The four quadrants to asset allocation with the Shield strategy
Quadrant #1 – Keep your options open with cash
Here I’m talking about cash in a bank or money market account which you can access almost immediately.
The biggest benefits of holding cash are…
It protects you from market risk – the risk of losses arising from asset prices and volatility.
It gives you optionality – when markets fall for any reason, having cash on hand gives you the ability to buy shares or other assets at a bargain.
Of course, you must be aware of interest rates. You see, in a low-interest rate environment, your cash won’t earn you very much.
Sure, it won’t be at risk in the market. But inflation won’t be kind to your purchasing power.
On the other hand, in a high interest rate environment, cash can protect your wealth from inflation due to the high yields you could earn.
At present a 15% cash allocation will allow you to put some firing power into investments that have been beaten down.
Some cash investments to consider are money-market funds, money maximisers from banks, and even holding some dollars, Euros or Pounds via exchange-traded notes (ETNs)
Quadrant #2 – Not risk free – but lower risk than shares: BONDS
Bonds, especially US Government bonds, have always been seen as “Risk free”. But they are not.
Don’t ever forget that, despite all their assurances, governments can and do default on their debts.
So why own bonds at all?
Well, bonds pay you interest on the cash you invest in them. They are relatively low risk, and unlikely to cause the kind of losses you could see in stocks.
In a high interest rate environment, bonds typically pay you much better yields than cash investments.
Today, you can own in different types of bond investments, such as a ETFs i.e. – Satrix GOVI ETF
The benefit of a bond ETF is the fact that you have liquidity – meaning you can access your cash by simply selling the ETF.
Then you can also consider the popular RSA Retail Savings Bonds. These are fixed rate bonds that typically pay higher returns – anywhere from 9%-11% depending on which bond you choose (2,3, and 5 year).
The only catch is that your money is tied up for 2, 3 or 5 years into these bonds.
That said, with current risks, I would allocate 25% to bonds.
Quadrant #3 – Higher risk, higher return: Investing in stocks
The worst thing to do right now is to sell ALL your shares.
Sure, the JSE took a beating in the first half of the year…But it has recovered remarkably thanks to optimism surrounding the GNU. On the other hand, US markets have performed incredibly during the first half of the year and now have taken a bit of breather.

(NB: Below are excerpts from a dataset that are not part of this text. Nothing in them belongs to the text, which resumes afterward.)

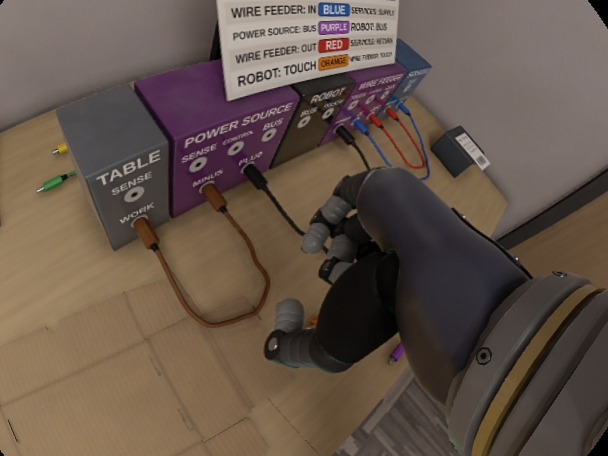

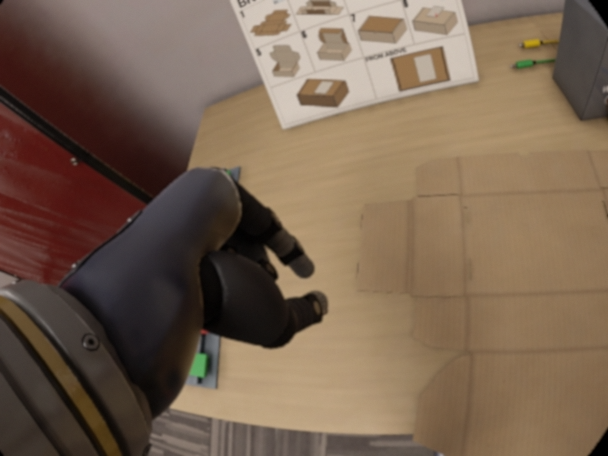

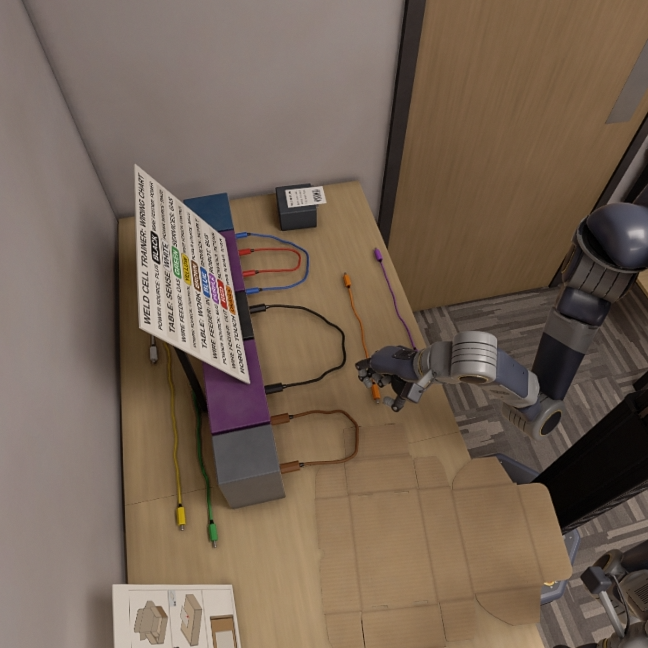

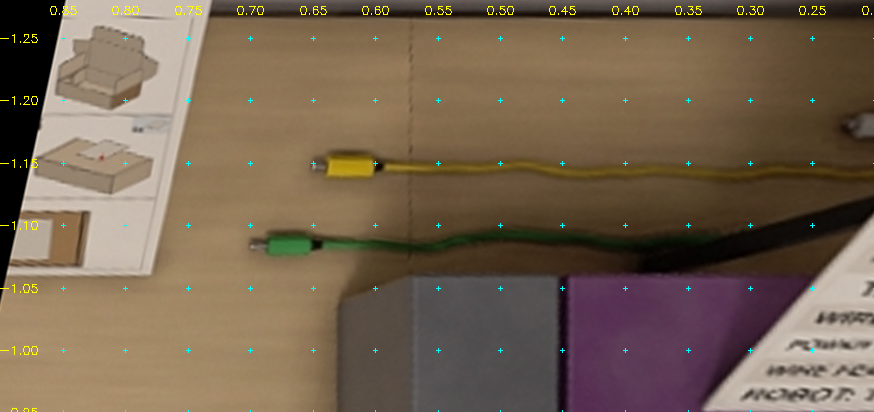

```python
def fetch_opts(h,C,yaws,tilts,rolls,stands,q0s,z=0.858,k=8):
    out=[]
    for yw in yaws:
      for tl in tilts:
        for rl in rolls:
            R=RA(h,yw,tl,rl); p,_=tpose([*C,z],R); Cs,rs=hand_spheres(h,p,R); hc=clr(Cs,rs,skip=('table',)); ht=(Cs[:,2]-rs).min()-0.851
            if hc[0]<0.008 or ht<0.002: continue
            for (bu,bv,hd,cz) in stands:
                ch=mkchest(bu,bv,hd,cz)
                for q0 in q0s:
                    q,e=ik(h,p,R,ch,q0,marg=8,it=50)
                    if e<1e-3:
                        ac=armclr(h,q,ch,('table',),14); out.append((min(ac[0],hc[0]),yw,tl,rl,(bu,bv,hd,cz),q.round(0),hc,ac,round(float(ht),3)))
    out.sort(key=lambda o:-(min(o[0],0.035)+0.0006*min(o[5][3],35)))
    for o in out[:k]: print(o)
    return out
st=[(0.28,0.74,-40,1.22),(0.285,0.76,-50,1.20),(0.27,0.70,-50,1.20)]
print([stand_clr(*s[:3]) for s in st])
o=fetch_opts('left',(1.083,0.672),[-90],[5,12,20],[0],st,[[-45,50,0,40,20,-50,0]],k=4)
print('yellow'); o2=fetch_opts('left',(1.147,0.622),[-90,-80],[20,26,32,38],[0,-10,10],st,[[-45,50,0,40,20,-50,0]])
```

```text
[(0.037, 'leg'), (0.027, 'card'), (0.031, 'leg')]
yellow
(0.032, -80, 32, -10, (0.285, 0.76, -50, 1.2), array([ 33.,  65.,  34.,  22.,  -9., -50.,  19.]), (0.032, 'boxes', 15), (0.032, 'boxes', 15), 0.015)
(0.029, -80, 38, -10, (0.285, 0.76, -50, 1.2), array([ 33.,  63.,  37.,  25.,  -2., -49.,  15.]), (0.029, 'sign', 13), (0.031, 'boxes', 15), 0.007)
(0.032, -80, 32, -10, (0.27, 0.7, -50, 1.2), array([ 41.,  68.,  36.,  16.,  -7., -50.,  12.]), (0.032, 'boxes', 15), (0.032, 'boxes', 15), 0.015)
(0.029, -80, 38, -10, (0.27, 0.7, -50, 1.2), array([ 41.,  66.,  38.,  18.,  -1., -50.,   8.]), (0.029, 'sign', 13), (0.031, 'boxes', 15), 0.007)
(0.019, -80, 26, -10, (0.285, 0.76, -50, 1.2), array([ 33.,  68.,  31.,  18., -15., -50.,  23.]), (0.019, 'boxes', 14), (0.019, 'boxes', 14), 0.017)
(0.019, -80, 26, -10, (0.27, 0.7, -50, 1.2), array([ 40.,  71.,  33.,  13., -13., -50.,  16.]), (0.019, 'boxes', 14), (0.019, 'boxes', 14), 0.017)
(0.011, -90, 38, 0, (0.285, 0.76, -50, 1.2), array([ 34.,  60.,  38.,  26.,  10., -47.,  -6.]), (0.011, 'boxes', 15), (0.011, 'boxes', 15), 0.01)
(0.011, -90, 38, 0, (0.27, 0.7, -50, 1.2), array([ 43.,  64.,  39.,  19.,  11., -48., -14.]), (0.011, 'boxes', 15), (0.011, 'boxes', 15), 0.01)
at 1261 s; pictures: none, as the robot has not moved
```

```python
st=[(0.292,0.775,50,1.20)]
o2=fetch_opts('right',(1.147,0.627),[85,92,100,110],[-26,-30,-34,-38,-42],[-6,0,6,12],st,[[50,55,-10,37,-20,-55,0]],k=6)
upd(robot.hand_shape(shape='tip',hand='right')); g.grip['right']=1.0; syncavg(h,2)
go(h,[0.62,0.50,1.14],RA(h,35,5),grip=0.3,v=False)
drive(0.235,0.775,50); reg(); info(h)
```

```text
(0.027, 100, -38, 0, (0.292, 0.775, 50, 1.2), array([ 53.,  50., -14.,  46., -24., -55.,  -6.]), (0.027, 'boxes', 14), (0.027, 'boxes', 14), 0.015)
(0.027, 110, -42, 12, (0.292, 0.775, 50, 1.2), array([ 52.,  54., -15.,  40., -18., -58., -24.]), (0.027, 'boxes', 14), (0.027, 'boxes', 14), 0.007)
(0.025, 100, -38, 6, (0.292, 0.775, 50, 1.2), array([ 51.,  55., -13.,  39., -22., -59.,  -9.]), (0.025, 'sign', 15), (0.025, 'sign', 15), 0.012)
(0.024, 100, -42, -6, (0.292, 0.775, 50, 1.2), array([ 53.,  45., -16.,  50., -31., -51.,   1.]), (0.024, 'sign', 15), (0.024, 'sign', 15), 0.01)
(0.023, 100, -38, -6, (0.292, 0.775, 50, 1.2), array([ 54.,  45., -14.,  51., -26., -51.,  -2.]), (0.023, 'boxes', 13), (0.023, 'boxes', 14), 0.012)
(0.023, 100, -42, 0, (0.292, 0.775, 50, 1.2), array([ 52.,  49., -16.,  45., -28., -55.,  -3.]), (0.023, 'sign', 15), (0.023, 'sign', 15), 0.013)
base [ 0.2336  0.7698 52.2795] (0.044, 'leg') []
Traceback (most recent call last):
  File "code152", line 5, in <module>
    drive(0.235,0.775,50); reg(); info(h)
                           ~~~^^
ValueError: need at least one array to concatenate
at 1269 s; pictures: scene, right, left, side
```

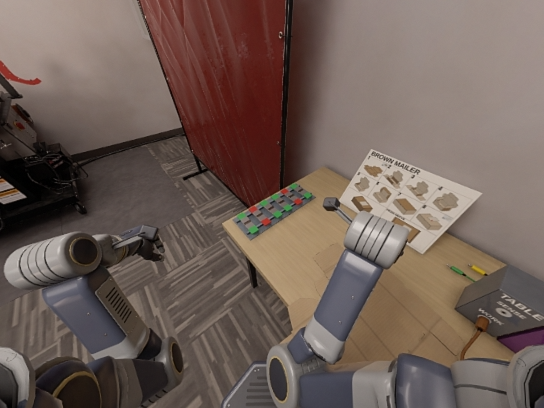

This is why diversification among many different stock markets is crucial – when one market falls, another will rise.
I’d go for a 40% allocation here. I would split 15% in riskier growth stocks like penny shares, 5% in the JSE Top 40 (probably through an ETF like the Satrix 40 ETF) and 20% split in offshore investments such as the S&P500 and World ETF – which gives you exposure to a basket of international shares in the USA, Japan, China, the UK and more.

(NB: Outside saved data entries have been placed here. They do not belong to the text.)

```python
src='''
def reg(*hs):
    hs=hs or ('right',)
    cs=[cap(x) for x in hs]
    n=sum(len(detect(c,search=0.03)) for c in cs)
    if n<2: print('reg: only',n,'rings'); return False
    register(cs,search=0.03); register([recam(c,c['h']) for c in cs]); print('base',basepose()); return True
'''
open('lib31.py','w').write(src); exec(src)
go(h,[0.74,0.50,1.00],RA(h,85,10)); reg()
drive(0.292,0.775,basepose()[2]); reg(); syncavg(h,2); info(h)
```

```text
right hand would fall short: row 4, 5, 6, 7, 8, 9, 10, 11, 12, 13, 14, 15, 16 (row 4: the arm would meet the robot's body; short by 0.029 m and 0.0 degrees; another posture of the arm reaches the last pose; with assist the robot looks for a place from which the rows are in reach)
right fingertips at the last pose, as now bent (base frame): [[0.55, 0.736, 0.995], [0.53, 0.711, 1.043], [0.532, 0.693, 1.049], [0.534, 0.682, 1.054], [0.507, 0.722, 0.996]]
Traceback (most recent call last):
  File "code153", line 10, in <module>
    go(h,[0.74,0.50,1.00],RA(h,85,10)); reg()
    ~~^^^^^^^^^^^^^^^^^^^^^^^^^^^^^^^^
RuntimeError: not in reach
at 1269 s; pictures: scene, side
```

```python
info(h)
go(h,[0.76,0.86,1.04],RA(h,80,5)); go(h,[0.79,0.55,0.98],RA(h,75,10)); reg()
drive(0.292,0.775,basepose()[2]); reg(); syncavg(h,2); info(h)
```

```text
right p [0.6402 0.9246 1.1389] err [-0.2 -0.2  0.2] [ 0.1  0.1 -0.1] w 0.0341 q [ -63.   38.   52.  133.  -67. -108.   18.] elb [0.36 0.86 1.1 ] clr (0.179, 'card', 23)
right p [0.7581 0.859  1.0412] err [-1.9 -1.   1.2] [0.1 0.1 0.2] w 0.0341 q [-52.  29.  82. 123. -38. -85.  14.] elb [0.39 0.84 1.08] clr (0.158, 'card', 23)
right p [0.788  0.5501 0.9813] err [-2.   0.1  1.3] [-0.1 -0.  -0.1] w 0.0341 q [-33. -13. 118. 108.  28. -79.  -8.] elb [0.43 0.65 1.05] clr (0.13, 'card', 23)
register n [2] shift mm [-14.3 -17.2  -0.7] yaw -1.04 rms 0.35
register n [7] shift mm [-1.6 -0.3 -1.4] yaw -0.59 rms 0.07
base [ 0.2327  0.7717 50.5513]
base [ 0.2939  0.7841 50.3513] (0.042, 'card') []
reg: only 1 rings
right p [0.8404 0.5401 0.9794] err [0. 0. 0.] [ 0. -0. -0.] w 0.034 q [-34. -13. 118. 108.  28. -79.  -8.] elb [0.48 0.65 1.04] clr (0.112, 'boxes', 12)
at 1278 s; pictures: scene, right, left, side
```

Quadrant #4 – Real assets could be your best friend in a crisis
Tangible assets should also form part of your portfolio.
This would include things like Gold and other precious metals such as silver, platinum or palladium. It could include property, art or even oil.

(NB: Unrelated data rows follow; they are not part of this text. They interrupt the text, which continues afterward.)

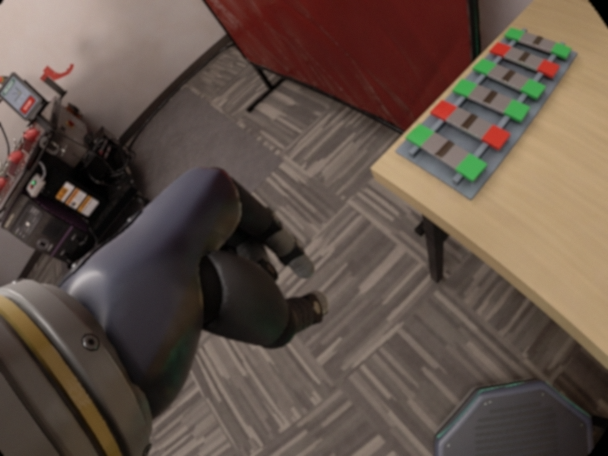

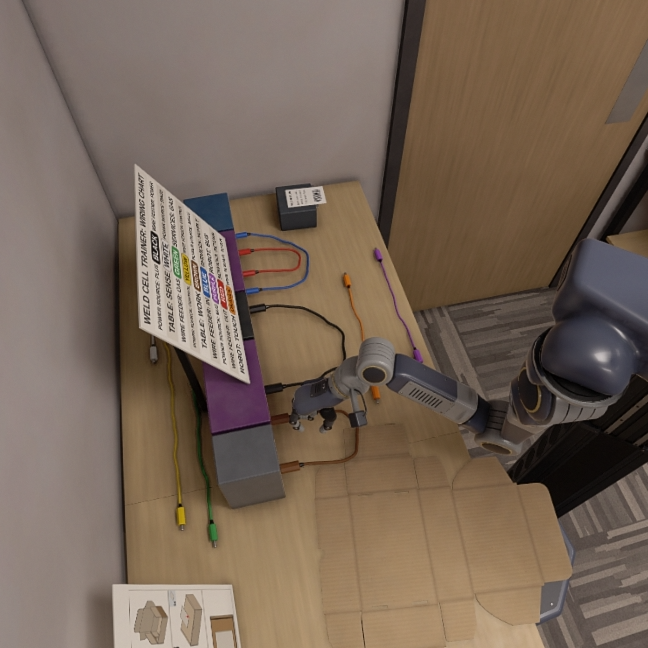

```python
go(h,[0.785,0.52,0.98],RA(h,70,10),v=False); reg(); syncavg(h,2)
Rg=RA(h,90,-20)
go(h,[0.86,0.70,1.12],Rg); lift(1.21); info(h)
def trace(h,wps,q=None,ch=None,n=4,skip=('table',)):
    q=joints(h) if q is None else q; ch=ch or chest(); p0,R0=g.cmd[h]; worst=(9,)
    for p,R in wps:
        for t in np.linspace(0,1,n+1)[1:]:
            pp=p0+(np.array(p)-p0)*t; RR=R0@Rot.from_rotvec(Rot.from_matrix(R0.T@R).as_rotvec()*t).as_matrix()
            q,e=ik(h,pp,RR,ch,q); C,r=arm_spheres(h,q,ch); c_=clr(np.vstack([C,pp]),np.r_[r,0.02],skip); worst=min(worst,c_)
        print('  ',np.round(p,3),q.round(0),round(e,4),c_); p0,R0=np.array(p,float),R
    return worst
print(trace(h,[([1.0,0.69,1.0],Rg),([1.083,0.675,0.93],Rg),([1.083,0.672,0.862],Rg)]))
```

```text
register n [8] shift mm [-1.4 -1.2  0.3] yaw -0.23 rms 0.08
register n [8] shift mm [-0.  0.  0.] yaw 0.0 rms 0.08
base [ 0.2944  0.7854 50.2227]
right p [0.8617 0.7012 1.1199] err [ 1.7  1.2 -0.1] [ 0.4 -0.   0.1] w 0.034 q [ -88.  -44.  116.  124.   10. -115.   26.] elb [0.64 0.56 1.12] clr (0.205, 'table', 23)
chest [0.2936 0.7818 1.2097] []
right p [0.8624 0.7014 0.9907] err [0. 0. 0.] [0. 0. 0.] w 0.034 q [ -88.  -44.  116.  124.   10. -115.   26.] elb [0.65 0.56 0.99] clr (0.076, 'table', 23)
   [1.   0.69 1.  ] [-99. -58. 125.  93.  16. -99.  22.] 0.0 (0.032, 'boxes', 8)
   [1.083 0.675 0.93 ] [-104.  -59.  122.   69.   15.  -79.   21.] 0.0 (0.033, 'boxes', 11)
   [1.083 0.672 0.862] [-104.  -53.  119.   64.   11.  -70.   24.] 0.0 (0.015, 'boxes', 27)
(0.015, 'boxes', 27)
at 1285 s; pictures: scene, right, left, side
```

As we’ve seen this year, a combination of war, political uncertainty to due global elections, and a slowing global economy with high debt has pushed both gold and silver prices much higher.
In fact, both real assets are two of the best performing assets in 2024 so far.
An easy way to own gold, silver and so is though ETFs and ETNs. I prefer the ETF for its liquidity, and cheaper transaction cost.
Not to mention the security risk you have with gold in your house these days.
My total allocation for tangible assets is 20% right now.
Here I’d split your allocation of 7.5% gold, 7.5% silver and 5% listed property for the consistent dividends.
No investment or allocation strategy can protect you from the worst type of financial calamity – but it sure helps to have your eggs split into these four baskets.